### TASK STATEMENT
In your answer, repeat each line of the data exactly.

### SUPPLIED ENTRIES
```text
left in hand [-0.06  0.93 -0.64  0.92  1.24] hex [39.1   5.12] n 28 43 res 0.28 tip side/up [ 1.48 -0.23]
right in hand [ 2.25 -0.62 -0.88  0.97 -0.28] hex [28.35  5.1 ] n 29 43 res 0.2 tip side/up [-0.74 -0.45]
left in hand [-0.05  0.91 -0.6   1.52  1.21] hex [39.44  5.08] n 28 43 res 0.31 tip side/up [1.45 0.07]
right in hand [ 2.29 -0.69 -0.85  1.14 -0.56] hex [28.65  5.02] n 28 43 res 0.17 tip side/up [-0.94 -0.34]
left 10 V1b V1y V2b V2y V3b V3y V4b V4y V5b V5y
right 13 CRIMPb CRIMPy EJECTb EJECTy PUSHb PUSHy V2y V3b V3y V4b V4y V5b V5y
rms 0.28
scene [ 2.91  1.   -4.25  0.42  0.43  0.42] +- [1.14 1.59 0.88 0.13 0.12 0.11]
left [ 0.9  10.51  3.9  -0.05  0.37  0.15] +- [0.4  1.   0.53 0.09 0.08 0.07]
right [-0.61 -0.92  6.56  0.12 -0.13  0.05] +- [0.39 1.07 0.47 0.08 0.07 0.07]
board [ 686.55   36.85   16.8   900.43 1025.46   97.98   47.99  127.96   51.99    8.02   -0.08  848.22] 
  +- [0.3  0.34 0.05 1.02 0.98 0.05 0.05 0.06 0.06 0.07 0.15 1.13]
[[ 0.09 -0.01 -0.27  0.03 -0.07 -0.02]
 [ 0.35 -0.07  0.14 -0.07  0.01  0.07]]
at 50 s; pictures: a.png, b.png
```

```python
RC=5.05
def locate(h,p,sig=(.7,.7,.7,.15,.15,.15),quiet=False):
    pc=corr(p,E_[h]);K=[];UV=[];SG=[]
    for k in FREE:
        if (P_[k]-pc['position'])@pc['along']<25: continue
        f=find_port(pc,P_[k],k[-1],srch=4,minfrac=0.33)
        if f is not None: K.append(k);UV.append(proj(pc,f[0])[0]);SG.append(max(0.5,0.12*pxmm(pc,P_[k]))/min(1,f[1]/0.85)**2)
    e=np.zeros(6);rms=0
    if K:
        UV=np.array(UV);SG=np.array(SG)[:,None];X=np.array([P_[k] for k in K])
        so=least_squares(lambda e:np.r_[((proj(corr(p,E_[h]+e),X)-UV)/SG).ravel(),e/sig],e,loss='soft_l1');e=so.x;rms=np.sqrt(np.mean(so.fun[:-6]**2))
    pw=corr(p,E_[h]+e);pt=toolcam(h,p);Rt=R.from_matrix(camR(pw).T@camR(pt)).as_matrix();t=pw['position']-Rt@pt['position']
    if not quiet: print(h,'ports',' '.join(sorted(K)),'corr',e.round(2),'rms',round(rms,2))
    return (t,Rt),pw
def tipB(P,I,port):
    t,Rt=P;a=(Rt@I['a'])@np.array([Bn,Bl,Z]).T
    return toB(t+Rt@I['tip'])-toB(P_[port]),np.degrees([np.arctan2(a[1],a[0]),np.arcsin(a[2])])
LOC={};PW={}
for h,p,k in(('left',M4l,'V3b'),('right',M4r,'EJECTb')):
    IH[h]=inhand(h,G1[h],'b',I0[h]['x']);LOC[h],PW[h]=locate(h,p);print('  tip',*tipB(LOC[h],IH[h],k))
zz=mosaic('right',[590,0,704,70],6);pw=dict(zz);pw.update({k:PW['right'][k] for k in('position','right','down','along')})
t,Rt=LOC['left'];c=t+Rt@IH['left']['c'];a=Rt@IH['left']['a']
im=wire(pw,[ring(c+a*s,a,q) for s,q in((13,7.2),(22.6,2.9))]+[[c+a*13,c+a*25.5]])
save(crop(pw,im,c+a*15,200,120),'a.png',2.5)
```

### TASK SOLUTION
```text
left in hand [-0.06  0.93 -0.64  0.92  1.24] hex [39.1   5.12] n 28 43 res 0.28 tip side/up [ 1.48 -0.23]
right in hand [ 2.25 -0.62 -0.88  0.97 -0.28] hex [28.35  5.1 ] n 29 43 res 0.2 tip side/up [-0.74 -0.45]
left in hand [-0.05  0.91 -0.6   1.52  1.21] hex [39.44  5.08] n 28 43 res 0.31 tip side/up [1.45 0.07]
right in hand [ 2.29 -0.69 -0.85  1.14 -0.56] hex [28.65  5.02] n 28 43 res 0.17 tip side/up [-0.94 -0.34]
left 10 V1b V1y V2b V2y V3b V3y V4b V4y V5b V5y
right 13 CRIMPb CRIMPy EJECTb EJECTy PUSHb PUSHy V2y V3b V3y V4b V4y V5b V5y
rms 0.28
scene [ 2.91  1.   -4.25  0.42  0.43  0.42] +- [1.14 1.59 0.88 0.13 0.12 0.11]
left [ 0.9  10.51  3.9  -0.05  0.37  0.15] +- [0.4  1.   0.53 0.09 0.08 0.07]
right [-0.61 -0.92  6.56  0.12 -0.13  0.05] +- [0.39 1.07 0.47 0.08 0.07 0.07]
board [ 686.55   36.85   16.8   900.43 1025.46   97.98   47.99  127.96   51.99    8.02   -0.08  848.22] 
  +- [0.3  0.34 0.05 1.02 0.98 0.05 0.05 0.06 0.06 0.07 0.15 1.13]
[[ 0.09 -0.01 -0.27  0.03 -0.07 -0.02]
 [ 0.35 -0.07  0.14 -0.07  0.01  0.07]]
at 50 s; pictures: a.png, b.png
```

```python
RC=5.05
def locate(h,p,sig=(.7,.7,.7,.15,.15,.15),quiet=False):
    pc=corr(p,E_[h]);K=[];UV=[];SG=[]
    for k in FREE:
        if (P_[k]-pc['position'])@pc['along']<25: continue
        f=find_port(pc,P_[k],k[-1],srch=4,minfrac=0.33)
        if f is not None: K.append(k);UV.append(proj(pc,f[0])[0]);SG.append(max(0.5,0.12*pxmm(pc,P_[k]))/min(1,f[1]/0.85)**2)
    e=np.zeros(6);rms=0
    if K:
        UV=np.array(UV);SG=np.array(SG)[:,None];X=np.array([P_[k] for k in K])
        so=least_squares(lambda e:np.r_[((proj(corr(p,E_[h]+e),X)-UV)/SG).ravel(),e/sig],e,loss='soft_l1');e=so.x;rms=np.sqrt(np.mean(so.fun[:-6]**2))
    pw=corr(p,E_[h]+e);pt=toolcam(h,p);Rt=R.from_matrix(camR(pw).T@camR(pt)).as_matrix();t=pw['position']-Rt@pt['position']
    if not quiet: print(h,'ports',' '.join(sorted(K)),'corr',e.round(2),'rms',round(rms,2))
    return (t,Rt),pw
def tipB(P,I,port):
    t,Rt=P;a=(Rt@I['a'])@np.array([Bn,Bl,Z]).T
    return toB(t+Rt@I['tip'])-toB(P_[port]),np.degrees([np.arctan2(a[1],a[0]),np.arcsin(a[2])])
LOC={};PW={}
for h,p,k in(('left',M4l,'V3b'),('right',M4r,'EJECTb')):
    IH[h]=inhand(h,G1[h],'b',I0[h]['x']);LOC[h],PW[h]=locate(h,p);print('  tip',*tipB(LOC[h],IH[h],k))
zz=mosaic('right',[590,0,704,70],6);pw=dict(zz);pw.update({k:PW['right'][k] for k in('position','right','down','along')})
t,Rt=LOC['left'];c=t+Rt@IH['left']['c'];a=Rt@IH['left']['a']
im=wire(pw,[ring(c+a*s,a,q) for s,q in((13,7.2),(22.6,2.9))]+[[c+a*13,c+a*25.5]])
save(crop(pw,im,c+a*15,200,120),'a.png',2.5)
```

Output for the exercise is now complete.